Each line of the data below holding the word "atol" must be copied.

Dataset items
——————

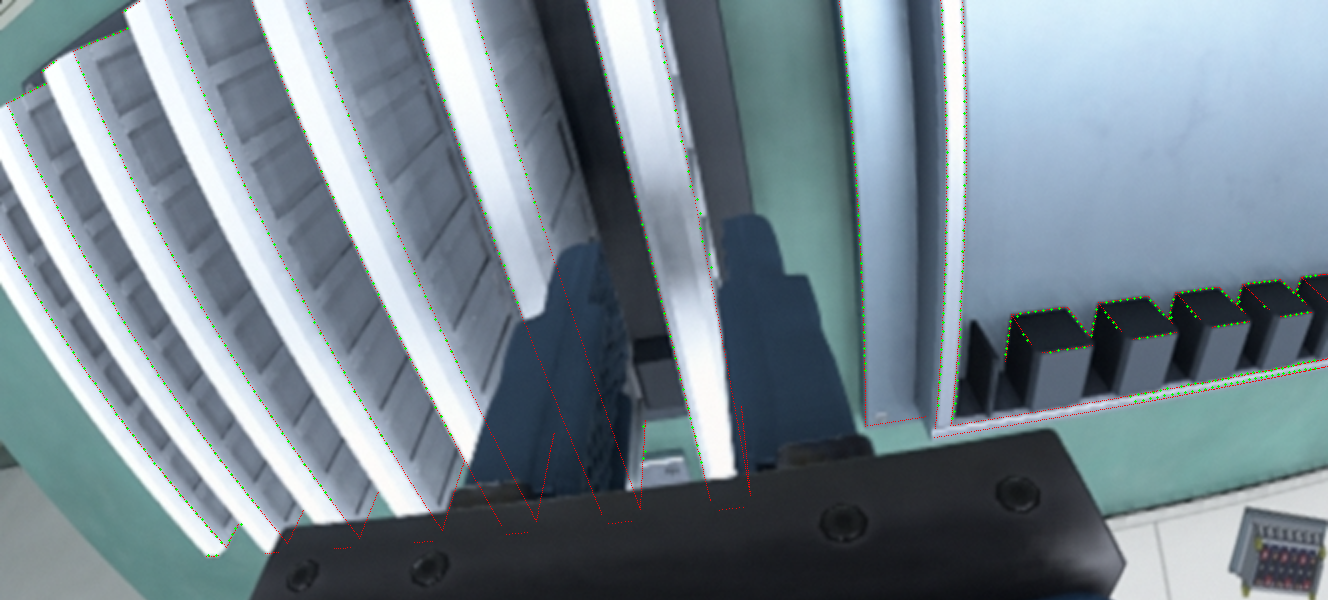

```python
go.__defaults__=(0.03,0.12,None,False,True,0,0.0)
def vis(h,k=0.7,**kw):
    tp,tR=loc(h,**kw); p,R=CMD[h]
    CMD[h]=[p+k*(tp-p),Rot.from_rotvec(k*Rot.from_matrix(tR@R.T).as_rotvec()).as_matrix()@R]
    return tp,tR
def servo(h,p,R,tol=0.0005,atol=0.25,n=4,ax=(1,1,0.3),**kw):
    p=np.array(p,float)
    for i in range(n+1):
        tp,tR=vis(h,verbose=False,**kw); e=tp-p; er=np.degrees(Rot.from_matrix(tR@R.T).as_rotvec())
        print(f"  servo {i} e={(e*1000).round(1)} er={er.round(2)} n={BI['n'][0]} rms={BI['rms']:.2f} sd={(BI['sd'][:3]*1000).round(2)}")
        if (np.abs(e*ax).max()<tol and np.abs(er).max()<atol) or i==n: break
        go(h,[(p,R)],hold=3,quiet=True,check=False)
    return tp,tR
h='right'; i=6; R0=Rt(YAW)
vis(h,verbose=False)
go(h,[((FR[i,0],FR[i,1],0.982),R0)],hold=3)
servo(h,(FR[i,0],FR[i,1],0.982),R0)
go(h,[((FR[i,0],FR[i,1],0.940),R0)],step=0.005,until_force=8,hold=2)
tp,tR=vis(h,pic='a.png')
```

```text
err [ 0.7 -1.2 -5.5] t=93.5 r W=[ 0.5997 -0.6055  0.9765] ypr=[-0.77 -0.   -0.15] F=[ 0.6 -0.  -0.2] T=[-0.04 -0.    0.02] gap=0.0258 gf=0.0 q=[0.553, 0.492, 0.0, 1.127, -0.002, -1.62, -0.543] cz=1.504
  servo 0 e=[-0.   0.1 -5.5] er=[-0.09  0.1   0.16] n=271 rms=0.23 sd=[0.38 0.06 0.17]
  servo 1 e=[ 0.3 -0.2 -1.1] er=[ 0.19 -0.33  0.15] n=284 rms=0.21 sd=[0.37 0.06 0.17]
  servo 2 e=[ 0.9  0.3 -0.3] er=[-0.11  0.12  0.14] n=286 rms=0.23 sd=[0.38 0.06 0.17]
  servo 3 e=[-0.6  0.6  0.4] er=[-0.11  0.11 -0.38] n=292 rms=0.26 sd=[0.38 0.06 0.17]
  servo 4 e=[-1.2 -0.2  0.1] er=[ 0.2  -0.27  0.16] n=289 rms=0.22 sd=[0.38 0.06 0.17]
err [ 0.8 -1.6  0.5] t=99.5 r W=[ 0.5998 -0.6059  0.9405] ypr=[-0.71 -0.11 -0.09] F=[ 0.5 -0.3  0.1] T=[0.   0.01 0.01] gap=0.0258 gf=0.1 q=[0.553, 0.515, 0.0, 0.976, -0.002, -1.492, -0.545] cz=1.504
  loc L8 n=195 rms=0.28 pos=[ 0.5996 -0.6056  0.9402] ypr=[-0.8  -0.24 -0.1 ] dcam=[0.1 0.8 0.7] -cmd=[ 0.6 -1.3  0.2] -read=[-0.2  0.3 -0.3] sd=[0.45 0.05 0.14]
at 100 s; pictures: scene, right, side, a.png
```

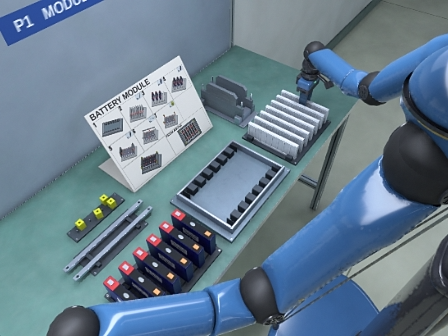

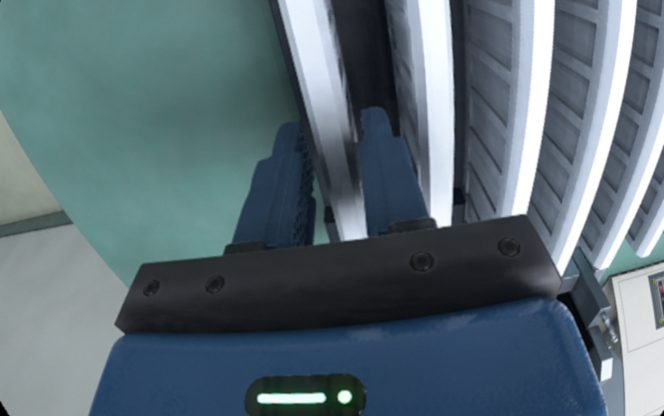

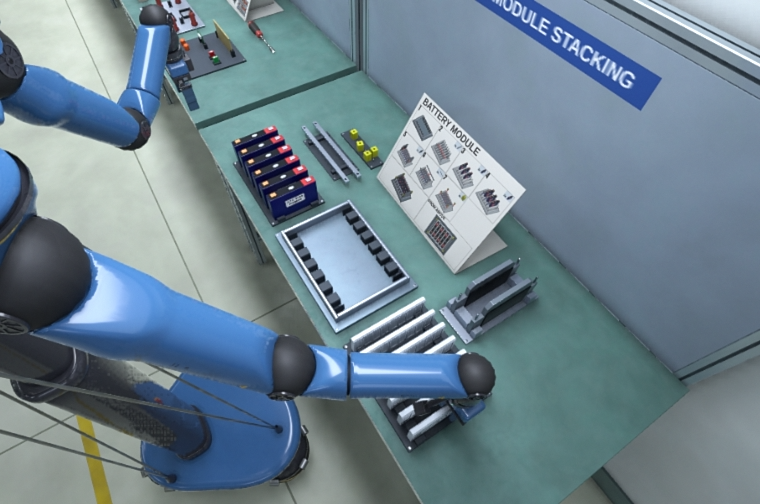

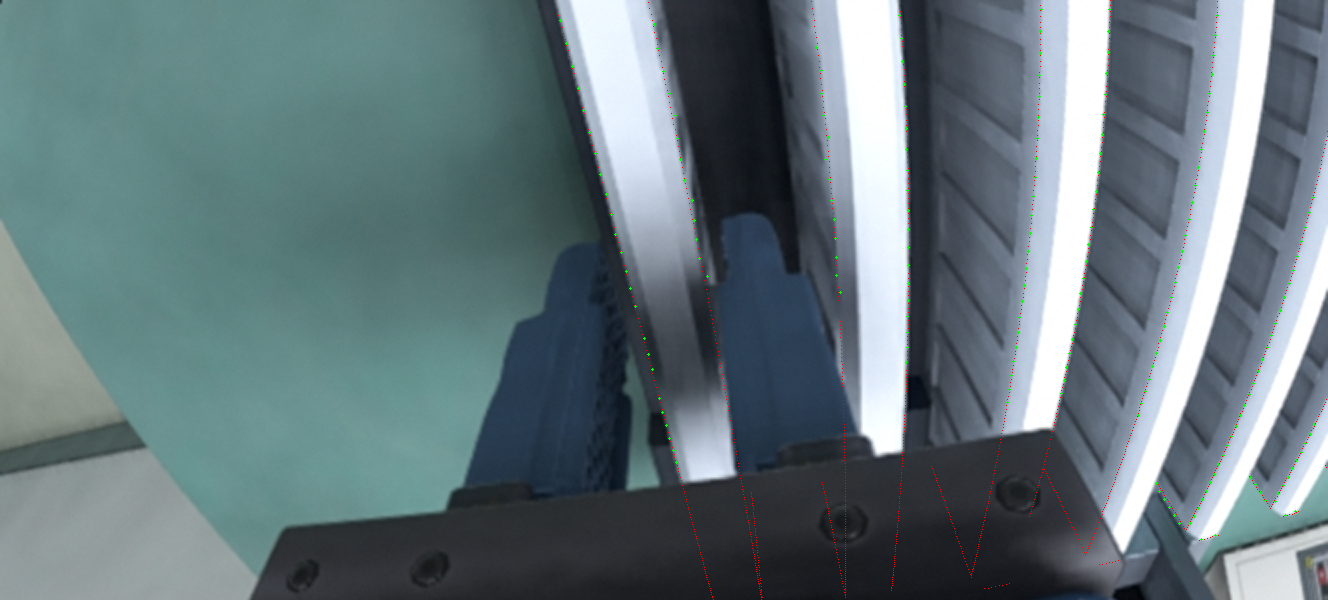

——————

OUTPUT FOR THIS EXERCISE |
def servo(h,p,R,tol=0.0005,atol=0.25,n=4,ax=(1,1,0.3),**kw):
        if (np.abs(e*ax).max()<tol and np.abs(er).max()<atol) or i==n: break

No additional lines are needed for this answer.